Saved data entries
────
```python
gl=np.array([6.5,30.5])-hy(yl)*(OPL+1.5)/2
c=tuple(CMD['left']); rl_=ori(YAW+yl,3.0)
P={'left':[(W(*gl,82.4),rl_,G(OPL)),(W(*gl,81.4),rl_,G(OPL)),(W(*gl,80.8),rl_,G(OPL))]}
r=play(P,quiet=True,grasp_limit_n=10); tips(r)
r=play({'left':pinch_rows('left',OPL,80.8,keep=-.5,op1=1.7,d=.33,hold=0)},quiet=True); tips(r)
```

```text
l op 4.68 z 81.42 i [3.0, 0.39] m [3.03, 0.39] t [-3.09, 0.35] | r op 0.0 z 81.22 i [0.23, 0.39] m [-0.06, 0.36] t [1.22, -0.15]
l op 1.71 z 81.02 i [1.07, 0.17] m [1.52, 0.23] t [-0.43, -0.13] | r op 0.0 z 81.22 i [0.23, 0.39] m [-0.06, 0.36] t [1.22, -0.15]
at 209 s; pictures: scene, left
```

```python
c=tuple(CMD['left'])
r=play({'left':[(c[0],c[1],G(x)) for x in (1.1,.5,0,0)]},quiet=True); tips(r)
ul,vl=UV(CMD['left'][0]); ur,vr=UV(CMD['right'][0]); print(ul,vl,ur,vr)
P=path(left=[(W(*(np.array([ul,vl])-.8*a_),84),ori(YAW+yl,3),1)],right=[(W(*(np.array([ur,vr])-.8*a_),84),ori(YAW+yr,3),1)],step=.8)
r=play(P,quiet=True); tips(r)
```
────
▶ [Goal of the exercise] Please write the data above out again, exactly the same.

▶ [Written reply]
```python
gl=np.array([6.5,30.5])-hy(yl)*(OPL+1.5)/2
c=tuple(CMD['left']); rl_=ori(YAW+yl,3.0)
P={'left':[(W(*gl,82.4),rl_,G(OPL)),(W(*gl,81.4),rl_,G(OPL)),(W(*gl,80.8),rl_,G(OPL))]}
r=play(P,quiet=True,grasp_limit_n=10); tips(r)
r=play({'left':pinch_rows('left',OPL,80.8,keep=-.5,op1=1.7,d=.33,hold=0)},quiet=True); tips(r)
```

```text
l op 4.68 z 81.42 i [3.0, 0.39] m [3.03, 0.39] t [-3.09, 0.35] | r op 0.0 z 81.22 i [0.23, 0.39] m [-0.06, 0.36] t [1.22, -0.15]
l op 1.71 z 81.02 i [1.07, 0.17] m [1.52, 0.23] t [-0.43, -0.13] | r op 0.0 z 81.22 i [0.23, 0.39] m [-0.06, 0.36] t [1.22, -0.15]
at 209 s; pictures: scene, left
```

```python
c=tuple(CMD['left'])
r=play({'left':[(c[0],c[1],G(x)) for x in (1.1,.5,0,0)]},quiet=True); tips(r)
ul,vl=UV(CMD['left'][0]); ur,vr=UV(CMD['right'][0]); print(ul,vl,ur,vr)
P=path(left=[(W(*(np.array([ul,vl])-.8*a_),84),ori(YAW+yl,3),1)],right=[(W(*(np.array([ur,vr])-.8*a_),84),ori(YAW+yr,3),1)],step=.8)
r=play(P,quiet=True); tips(r)
```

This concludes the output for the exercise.